Papa ini suka manjain anak, mama nggak mau!” bantah istrinya, “Tidak baik
selalu mengabulkan keinginan anak, pa. Apalagi kalau dari kecil, setiap dia
menangis seperti itu kita kabulkan keinginannya.” Ia melirik ke arah anaknya
yang masih sesenggukan lalu duduk mensejajari dan menatap lurus ke kedua mata
anaknya, “ SShhhh….Anak laki nggak boleh nangis ya, masak ngga dibeliin mainan
terus mewek, yuk ah!” Erik terdiam sambil masih sedikit sesenggukan, tapi dia menurut
saja waktu sang ibu menggandeng tangannya pulang
“Ini
ibu kasih celengan!” Ibunya datang dengan celengan berbentuk robot favoritnya.

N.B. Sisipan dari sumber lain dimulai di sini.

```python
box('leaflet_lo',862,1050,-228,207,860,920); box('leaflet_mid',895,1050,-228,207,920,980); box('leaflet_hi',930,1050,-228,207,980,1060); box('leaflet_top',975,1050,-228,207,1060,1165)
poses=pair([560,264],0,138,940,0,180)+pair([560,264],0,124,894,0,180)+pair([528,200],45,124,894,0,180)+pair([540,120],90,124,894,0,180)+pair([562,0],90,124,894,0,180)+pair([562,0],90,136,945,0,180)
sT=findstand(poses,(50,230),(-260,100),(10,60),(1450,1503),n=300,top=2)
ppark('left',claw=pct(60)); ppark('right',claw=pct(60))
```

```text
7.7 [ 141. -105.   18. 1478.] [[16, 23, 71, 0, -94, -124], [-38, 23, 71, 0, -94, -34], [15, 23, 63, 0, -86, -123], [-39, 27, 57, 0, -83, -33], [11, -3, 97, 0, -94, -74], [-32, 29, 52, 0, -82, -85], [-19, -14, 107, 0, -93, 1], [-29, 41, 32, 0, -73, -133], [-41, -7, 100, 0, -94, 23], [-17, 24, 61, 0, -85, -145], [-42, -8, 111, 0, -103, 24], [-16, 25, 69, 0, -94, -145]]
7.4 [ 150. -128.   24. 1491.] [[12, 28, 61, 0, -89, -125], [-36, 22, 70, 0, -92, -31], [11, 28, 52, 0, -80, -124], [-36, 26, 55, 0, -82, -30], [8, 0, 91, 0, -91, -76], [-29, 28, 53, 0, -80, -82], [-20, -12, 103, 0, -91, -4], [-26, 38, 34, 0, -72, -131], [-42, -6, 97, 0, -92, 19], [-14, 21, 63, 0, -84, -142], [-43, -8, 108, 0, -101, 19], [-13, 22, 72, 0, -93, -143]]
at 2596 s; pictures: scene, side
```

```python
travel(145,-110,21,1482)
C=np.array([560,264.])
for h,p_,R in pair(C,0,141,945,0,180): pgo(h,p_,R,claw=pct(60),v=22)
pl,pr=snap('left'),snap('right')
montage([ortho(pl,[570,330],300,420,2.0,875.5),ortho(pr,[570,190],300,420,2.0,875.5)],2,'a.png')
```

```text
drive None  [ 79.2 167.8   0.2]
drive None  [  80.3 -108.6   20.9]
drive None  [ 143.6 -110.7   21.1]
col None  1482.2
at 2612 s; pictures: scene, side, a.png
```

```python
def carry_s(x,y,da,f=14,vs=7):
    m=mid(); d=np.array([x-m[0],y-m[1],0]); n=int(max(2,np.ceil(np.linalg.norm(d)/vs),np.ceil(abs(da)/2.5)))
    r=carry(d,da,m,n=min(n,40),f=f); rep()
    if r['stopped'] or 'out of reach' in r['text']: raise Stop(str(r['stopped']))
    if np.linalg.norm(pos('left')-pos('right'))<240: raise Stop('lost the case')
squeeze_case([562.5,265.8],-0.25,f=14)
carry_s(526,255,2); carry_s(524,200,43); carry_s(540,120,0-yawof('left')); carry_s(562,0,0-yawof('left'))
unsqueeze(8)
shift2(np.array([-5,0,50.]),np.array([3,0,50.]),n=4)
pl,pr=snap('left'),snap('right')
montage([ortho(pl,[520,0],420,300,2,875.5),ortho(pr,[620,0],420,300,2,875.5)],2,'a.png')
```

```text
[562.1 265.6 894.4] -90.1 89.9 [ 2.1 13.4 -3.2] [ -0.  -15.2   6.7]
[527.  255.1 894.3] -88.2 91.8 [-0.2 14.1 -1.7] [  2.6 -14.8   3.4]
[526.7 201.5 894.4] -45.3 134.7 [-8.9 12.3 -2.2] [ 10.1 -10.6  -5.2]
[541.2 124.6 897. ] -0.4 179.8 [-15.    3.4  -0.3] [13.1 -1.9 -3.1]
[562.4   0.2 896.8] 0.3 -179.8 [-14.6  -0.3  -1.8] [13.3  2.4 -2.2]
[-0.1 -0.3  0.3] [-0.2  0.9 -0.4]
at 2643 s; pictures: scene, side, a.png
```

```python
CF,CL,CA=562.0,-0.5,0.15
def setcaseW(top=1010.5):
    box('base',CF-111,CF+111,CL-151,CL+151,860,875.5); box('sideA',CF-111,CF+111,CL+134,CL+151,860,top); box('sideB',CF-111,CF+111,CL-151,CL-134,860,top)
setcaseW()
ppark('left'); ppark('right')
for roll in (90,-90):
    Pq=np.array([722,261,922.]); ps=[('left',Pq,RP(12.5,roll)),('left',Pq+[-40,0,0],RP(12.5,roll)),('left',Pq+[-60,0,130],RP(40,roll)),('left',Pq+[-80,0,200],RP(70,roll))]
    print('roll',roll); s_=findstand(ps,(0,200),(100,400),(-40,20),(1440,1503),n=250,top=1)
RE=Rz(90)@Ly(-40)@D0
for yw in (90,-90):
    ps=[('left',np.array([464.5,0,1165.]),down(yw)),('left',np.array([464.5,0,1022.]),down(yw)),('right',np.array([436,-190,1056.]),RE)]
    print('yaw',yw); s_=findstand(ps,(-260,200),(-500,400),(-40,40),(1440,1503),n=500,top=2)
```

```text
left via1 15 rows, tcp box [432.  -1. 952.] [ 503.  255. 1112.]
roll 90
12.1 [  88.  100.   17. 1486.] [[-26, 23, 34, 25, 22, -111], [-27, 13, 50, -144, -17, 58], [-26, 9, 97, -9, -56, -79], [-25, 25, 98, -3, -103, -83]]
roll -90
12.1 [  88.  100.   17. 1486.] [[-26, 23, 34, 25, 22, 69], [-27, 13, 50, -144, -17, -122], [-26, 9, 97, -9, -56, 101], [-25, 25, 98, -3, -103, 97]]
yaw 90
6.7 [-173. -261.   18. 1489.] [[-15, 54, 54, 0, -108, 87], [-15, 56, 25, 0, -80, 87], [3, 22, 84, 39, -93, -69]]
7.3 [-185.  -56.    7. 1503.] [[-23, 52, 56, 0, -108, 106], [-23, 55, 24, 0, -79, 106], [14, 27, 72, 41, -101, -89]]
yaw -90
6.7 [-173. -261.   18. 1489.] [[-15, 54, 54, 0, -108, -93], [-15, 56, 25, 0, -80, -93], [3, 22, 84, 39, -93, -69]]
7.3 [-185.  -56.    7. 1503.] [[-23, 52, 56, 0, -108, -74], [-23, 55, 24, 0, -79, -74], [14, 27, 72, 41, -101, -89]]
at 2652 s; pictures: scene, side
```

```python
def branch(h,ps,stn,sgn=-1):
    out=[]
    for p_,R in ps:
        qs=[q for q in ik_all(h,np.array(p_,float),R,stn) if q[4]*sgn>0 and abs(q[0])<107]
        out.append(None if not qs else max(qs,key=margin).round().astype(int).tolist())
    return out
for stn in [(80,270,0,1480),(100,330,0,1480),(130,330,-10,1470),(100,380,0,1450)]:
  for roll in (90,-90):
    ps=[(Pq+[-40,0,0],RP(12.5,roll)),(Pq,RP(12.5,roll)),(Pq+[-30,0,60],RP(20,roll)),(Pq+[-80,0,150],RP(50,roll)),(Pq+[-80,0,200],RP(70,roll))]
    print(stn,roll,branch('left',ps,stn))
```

Erik baru pertama punya celengan, diterimanya itu dengan mata membelalak. “Itu
untuk kamu menyimpan uang, jadi kalau kamu dapat uang jajan disisihkan sedikit
ya….”Ibunya menjelaskan dengan senyuman lebar, selebar dan seluas
angan-angannya terhadap masa depan Erik. “Jadi kalau mau beli sesuatu yang kamu
idamkan, harus menabung dulu ya.. Nanti ayah dan ibu bantu kok, yang penting
kamu ada usaha juga. Ya kan yah?” “Jelas dong.” Sahut ayahnya mengedipkan mata
sambil melihat dari balik koran.
“Erikkkk,
nggak jajan?” tanya temannya di sekolah suatu waktu saat Erik di kelas membuka
kotak makannya, nasi lengkap dengan lauk favorit masakan ibunya dan sedikit
sayuran. “Nggak Jun, Erik udah bawa makanan. Nggak jajan.” Erik tersenyum
sambil membuka kotak makanannya, “Tapi nanti habis makan, Erik gabung kok main
keluar kelas.” Temannya manggut-manggut, tumben, pikirnya, biasanya Erik yang
paling pertama lari keluar kelas dan tujuannya pasti ke kantin, entah beli
permen, coklat, dll.
“Jajan
boleh sekali-kali ya, tapi sisihkan sedikit.” Dia teringat pesan ibunya.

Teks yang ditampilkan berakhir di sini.